A steam leak was detected near a high-pressure turbine at a nuclear power plant in Japan’s Fukui Prefecture. Kansai Electric Power Company announced that reactor operations had been suspended. The leak was detected at around 4:10 a.m. local time today, and workers manually shut down the reactor approximately 15 minutes later.
Kansai Electric Power, the operator of the nuclear plant located in central Japan’s Fukui Prefecture, stated that it halted the reactor after detecting a steam leak near a high-pressure turbine.
Operations at Reactor No. 3 of the Mihama Nuclear Power Plant were suspended shortly after the leak was discovered. The company said the leak had not come into contact with radioactive materials and had no external impact so far.
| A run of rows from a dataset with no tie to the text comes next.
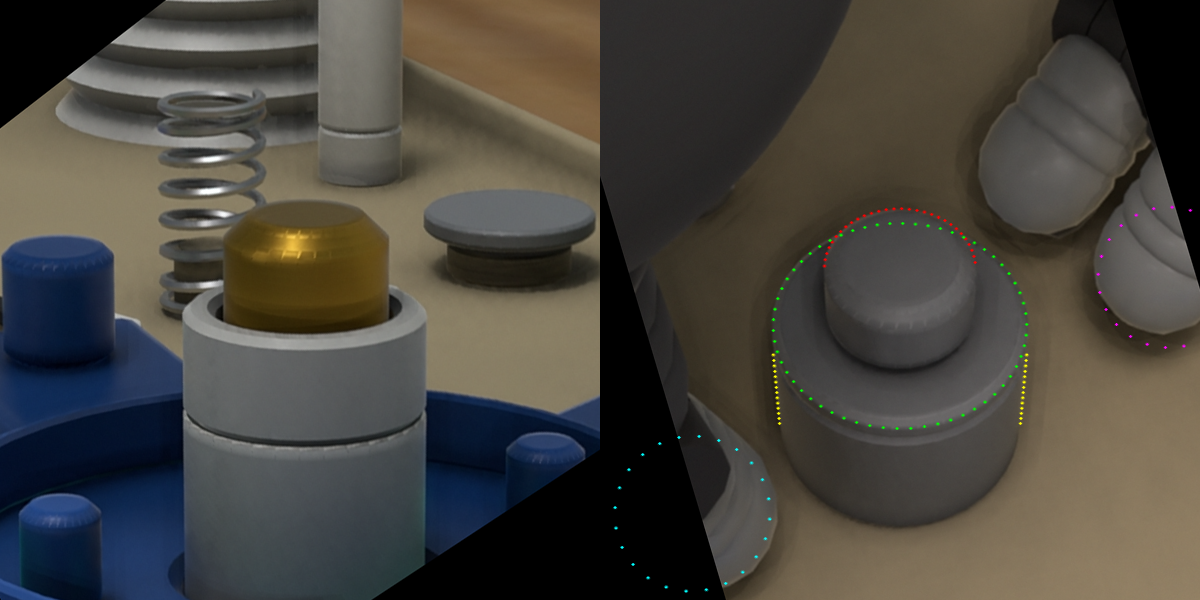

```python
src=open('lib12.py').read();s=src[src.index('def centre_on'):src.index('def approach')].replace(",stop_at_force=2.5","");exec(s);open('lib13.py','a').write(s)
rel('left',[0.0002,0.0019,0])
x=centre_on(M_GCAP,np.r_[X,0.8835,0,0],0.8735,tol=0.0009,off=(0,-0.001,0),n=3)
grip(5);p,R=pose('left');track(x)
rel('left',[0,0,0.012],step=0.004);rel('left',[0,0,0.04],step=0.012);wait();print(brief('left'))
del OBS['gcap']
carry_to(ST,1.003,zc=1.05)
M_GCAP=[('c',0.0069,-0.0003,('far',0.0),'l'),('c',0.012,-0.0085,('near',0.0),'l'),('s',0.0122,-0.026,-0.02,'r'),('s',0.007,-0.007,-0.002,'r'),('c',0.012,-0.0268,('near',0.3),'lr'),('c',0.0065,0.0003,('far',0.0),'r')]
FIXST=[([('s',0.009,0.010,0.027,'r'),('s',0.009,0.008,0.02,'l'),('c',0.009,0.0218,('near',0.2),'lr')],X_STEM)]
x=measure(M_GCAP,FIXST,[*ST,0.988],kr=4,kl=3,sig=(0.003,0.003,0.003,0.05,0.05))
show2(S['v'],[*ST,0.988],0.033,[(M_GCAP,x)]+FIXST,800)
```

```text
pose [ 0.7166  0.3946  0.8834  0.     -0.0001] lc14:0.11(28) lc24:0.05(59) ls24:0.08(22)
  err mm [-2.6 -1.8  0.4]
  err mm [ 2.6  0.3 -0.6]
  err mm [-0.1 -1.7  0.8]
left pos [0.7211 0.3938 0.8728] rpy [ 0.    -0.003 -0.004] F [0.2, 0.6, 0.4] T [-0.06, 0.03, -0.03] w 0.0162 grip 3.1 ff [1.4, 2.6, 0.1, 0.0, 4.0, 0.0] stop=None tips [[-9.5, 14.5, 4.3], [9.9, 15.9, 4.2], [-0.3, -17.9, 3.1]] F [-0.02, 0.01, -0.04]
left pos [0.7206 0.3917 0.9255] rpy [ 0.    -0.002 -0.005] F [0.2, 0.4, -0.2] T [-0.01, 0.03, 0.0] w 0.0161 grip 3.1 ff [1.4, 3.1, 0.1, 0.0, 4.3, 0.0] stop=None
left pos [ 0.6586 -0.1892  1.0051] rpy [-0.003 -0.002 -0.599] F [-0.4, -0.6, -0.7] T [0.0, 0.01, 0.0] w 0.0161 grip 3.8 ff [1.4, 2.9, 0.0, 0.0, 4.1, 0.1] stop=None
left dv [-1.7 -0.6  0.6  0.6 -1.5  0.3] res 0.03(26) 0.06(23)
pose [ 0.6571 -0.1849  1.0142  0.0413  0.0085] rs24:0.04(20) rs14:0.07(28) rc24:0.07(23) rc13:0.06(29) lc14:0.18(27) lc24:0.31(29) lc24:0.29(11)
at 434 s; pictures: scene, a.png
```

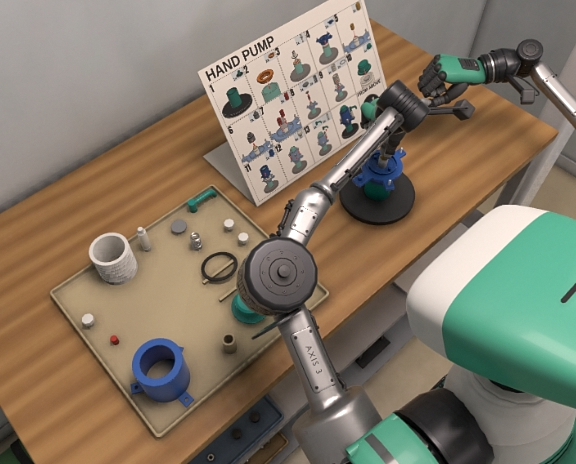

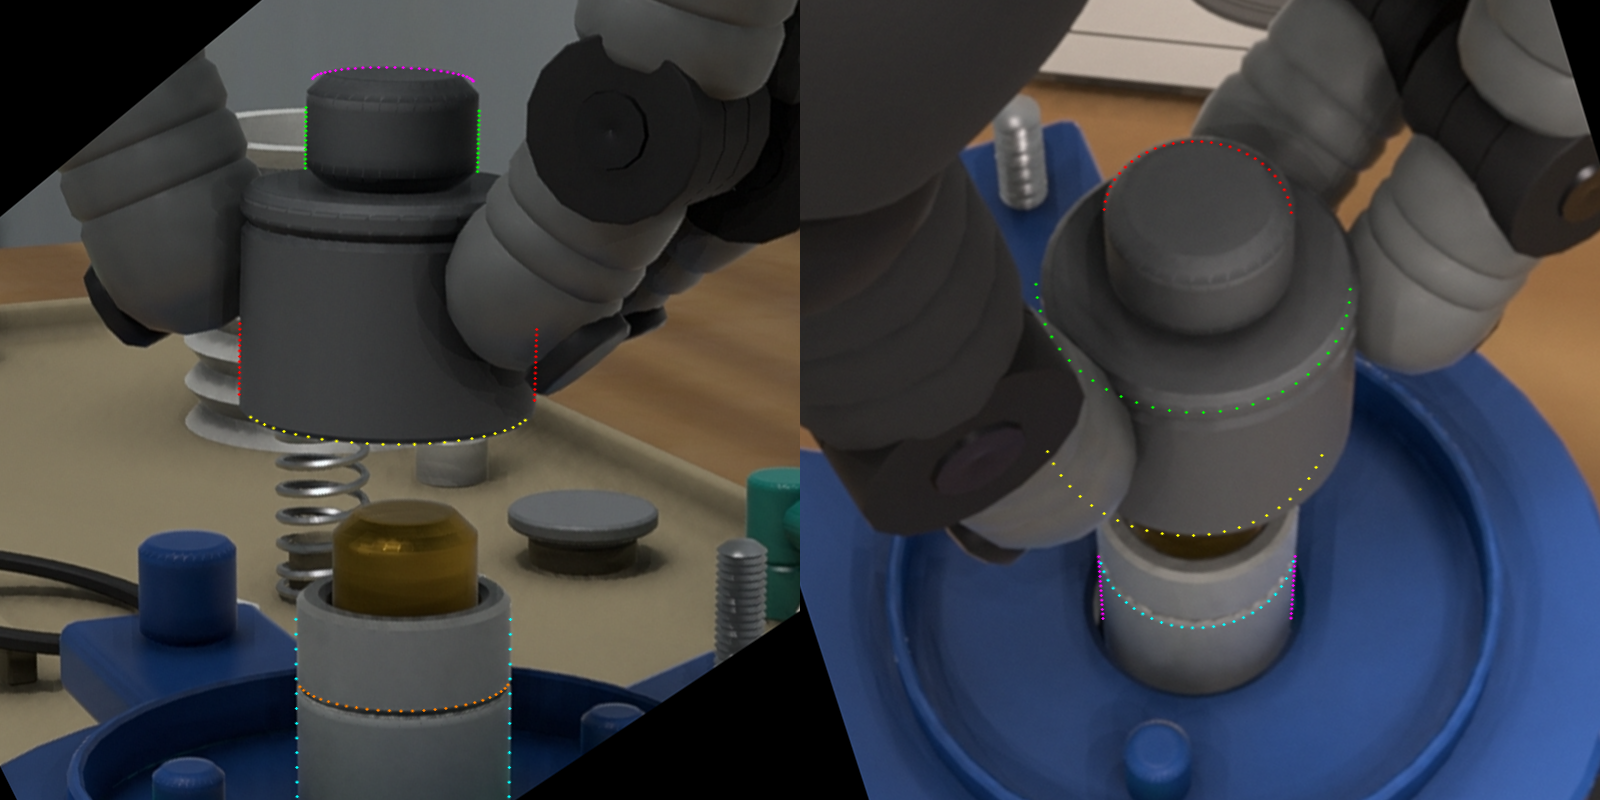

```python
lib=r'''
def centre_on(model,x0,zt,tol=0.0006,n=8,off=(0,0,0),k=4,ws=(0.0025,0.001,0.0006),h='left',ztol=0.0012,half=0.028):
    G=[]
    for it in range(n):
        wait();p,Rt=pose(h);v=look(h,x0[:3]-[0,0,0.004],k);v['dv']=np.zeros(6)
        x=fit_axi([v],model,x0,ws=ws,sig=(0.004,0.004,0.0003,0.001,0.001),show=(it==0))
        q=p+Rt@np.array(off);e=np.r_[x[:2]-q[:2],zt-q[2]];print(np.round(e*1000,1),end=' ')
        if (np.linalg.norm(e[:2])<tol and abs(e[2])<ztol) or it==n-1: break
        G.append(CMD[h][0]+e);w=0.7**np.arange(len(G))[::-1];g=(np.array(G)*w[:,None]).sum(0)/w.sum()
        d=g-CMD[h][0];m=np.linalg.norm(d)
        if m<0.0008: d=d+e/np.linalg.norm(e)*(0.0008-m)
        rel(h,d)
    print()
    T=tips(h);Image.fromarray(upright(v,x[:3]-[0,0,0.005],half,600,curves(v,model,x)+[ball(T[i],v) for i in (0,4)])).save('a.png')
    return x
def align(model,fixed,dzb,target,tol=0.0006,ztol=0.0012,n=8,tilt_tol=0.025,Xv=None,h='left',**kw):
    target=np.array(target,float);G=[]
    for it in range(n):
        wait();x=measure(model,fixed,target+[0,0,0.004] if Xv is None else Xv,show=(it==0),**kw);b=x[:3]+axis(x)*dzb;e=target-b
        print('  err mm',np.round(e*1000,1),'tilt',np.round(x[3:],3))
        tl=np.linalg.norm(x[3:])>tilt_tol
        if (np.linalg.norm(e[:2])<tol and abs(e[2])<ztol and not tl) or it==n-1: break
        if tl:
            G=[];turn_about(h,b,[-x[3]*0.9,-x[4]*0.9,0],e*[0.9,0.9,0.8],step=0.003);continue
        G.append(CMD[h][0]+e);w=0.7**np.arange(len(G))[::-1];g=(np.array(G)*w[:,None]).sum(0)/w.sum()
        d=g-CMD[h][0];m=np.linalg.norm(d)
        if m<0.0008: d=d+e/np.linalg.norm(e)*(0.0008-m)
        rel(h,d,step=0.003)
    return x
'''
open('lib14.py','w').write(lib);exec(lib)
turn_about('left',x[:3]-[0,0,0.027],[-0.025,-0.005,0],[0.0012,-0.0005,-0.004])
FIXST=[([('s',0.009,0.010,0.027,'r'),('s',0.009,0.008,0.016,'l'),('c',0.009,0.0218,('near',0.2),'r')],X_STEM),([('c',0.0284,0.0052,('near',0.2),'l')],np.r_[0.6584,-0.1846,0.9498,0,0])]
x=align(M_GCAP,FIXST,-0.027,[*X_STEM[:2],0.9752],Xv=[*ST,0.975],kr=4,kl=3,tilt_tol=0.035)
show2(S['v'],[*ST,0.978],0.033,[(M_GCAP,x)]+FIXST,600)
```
According to the company’s statement, the leak was detected at approximately 4:10 a.m. local time today. Workers manually shut down the reactor about 15 minutes later.
Unit 3, which began operations in 1976, became the first Japanese nuclear reactor to operate beyond 40 years under new regulations introduced after the 2011 Fukushima Daiichi nuclear disaster. The regulations limit a reactor’s service life to 40 years, but allow extensions of up to 20 additional years with approval from regulators.
Decommissioning work is also ongoing for two other aging reactors at the Mihama plant.